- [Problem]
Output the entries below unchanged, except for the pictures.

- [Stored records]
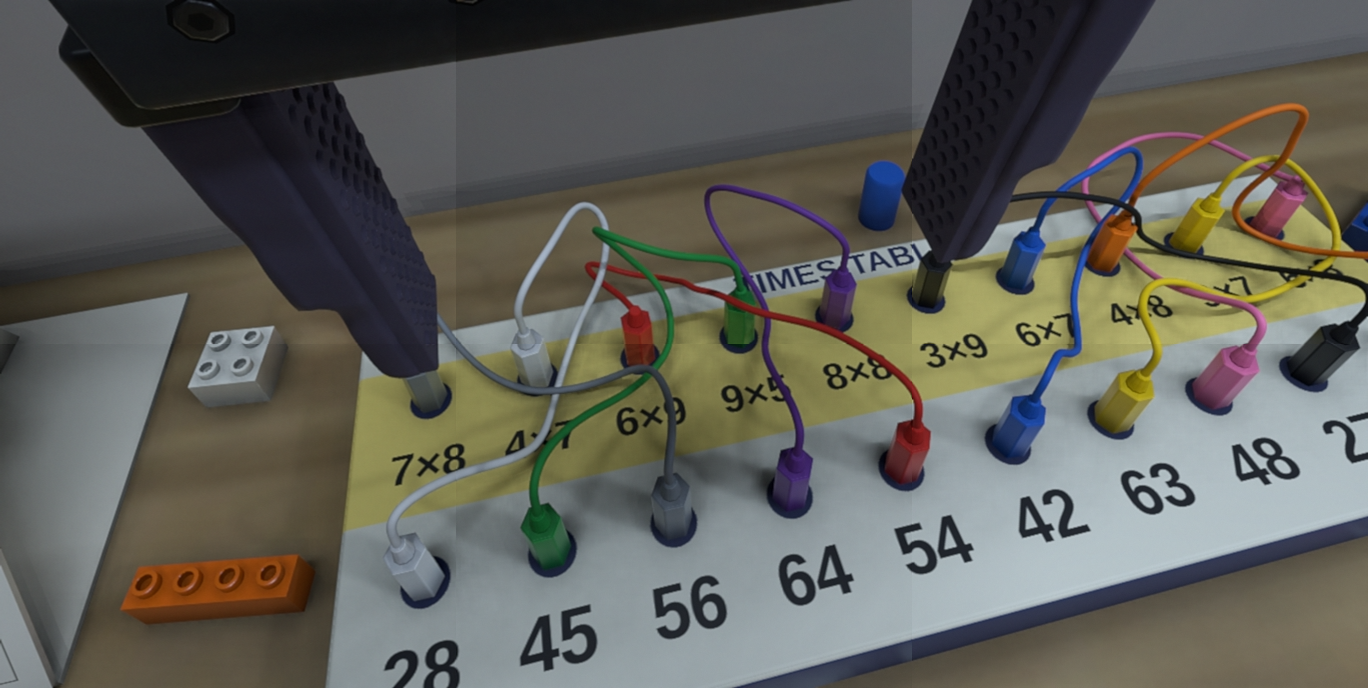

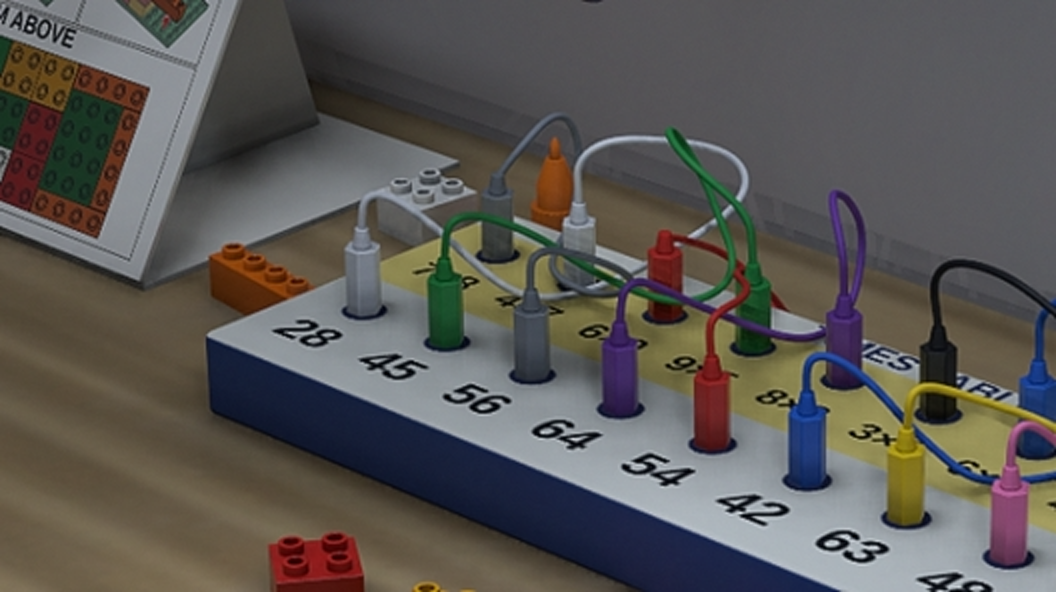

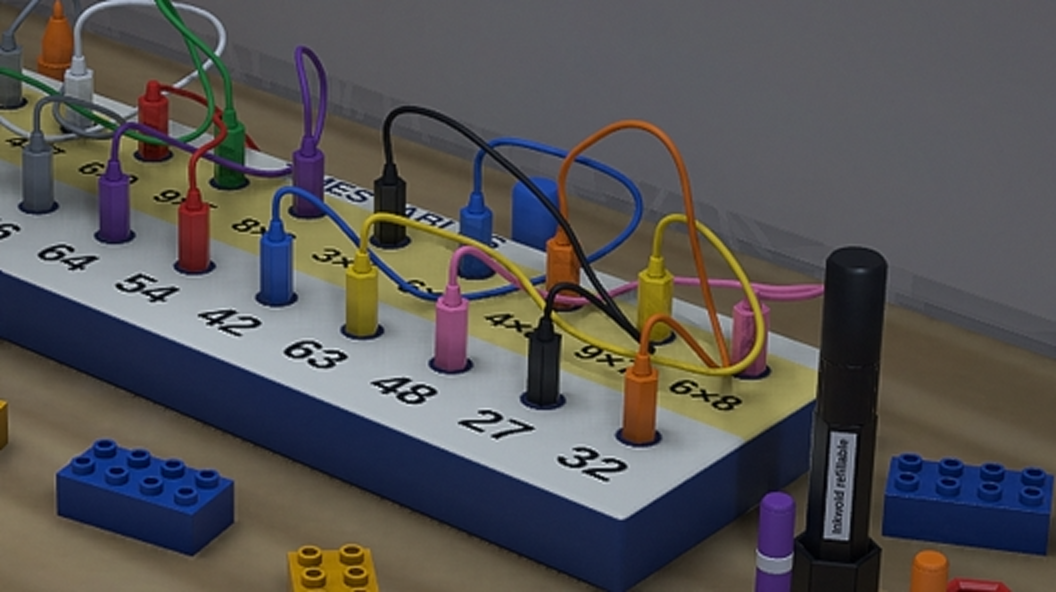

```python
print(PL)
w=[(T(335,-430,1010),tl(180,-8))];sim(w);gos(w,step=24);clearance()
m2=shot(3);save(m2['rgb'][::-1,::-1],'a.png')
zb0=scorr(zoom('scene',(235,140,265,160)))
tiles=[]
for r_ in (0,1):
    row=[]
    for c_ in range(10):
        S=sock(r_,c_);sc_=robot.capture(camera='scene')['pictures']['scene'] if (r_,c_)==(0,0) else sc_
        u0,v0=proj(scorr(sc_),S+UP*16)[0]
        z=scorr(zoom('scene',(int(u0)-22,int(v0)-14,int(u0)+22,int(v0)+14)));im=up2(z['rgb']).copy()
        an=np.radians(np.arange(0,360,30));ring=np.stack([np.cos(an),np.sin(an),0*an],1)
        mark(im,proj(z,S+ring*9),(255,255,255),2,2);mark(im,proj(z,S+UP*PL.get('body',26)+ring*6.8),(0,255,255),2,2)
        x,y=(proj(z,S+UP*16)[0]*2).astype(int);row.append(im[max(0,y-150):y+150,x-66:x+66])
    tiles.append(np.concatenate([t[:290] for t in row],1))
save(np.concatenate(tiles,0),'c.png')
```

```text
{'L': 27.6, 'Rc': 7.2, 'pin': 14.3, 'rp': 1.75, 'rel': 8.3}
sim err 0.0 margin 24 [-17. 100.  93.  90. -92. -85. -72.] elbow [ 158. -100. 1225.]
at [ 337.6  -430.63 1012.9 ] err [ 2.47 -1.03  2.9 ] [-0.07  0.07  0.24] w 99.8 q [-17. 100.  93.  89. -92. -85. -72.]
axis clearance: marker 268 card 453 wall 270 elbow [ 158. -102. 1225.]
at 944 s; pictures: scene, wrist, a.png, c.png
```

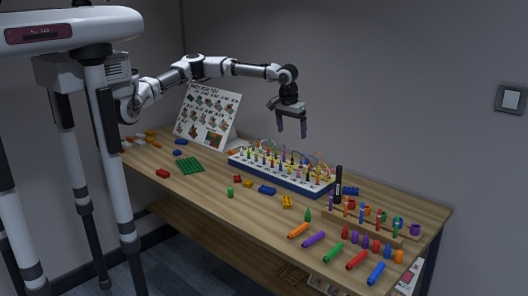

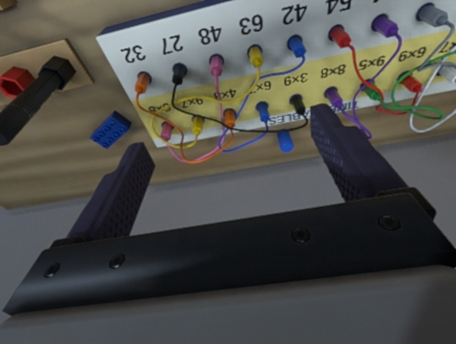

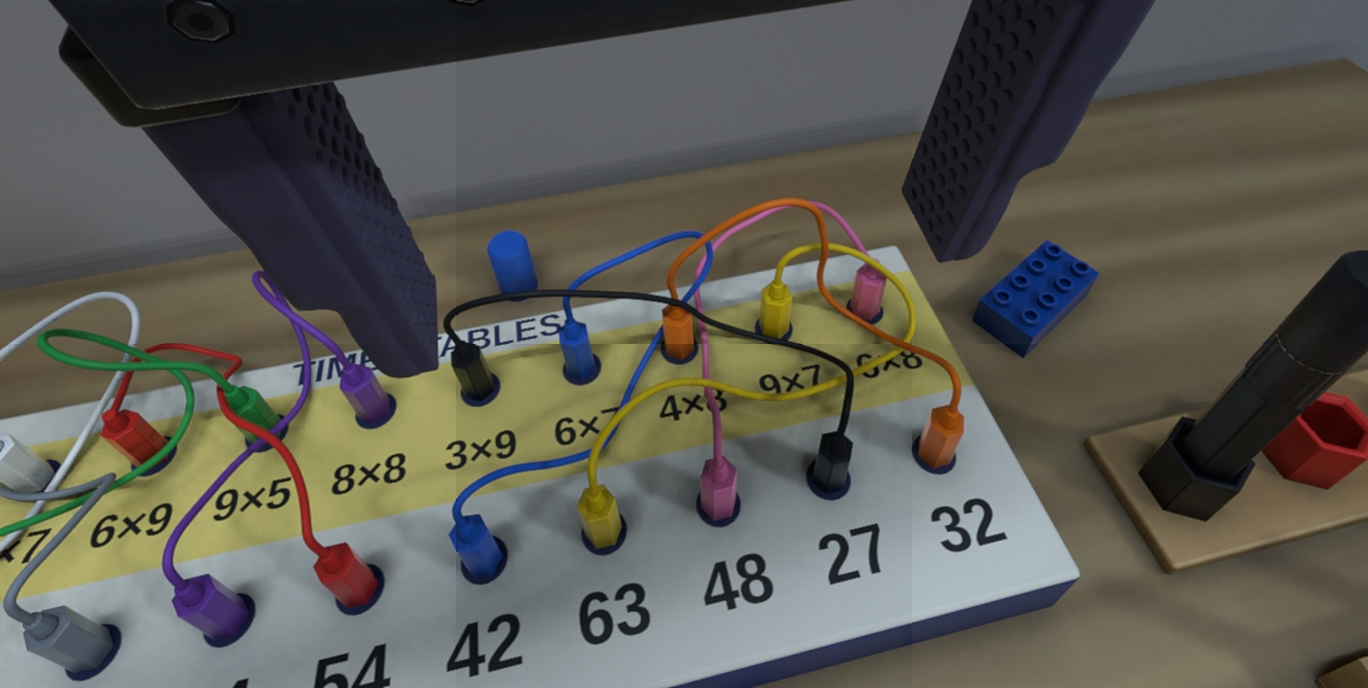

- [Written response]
```python
print(PL)
w=[(T(335,-430,1010),tl(180,-8))];sim(w);gos(w,step=24);clearance()
m2=shot(3);save(m2['rgb'][::-1,::-1],'a.png')
zb0=scorr(zoom('scene',(235,140,265,160)))
tiles=[]
for r_ in (0,1):
    row=[]
    for c_ in range(10):
        S=sock(r_,c_);sc_=robot.capture(camera='scene')['pictures']['scene'] if (r_,c_)==(0,0) else sc_
        u0,v0=proj(scorr(sc_),S+UP*16)[0]
        z=scorr(zoom('scene',(int(u0)-22,int(v0)-14,int(u0)+22,int(v0)+14)));im=up2(z['rgb']).copy()
        an=np.radians(np.arange(0,360,30));ring=np.stack([np.cos(an),np.sin(an),0*an],1)
        mark(im,proj(z,S+ring*9),(255,255,255),2,2);mark(im,proj(z,S+UP*PL.get('body',26)+ring*6.8),(0,255,255),2,2)
        x,y=(proj(z,S+UP*16)[0]*2).astype(int);row.append(im[max(0,y-150):y+150,x-66:x+66])
    tiles.append(np.concatenate([t[:290] for t in row],1))
save(np.concatenate(tiles,0),'c.png')
```

```text
{'L': 27.6, 'Rc': 7.2, 'pin': 14.3, 'rp': 1.75, 'rel': 8.3}
sim err 0.0 margin 24 [-17. 100.  93.  90. -92. -85. -72.] elbow [ 158. -100. 1225.]
at [ 337.6  -430.63 1012.9 ] err [ 2.47 -1.03  2.9 ] [-0.07  0.07  0.24] w 99.8 q [-17. 100.  93.  89. -92. -85. -72.]
axis clearance: marker 268 card 453 wall 270 elbow [ 158. -102. 1225.]
at 944 s; pictures: scene, wrist, a.png, c.png
```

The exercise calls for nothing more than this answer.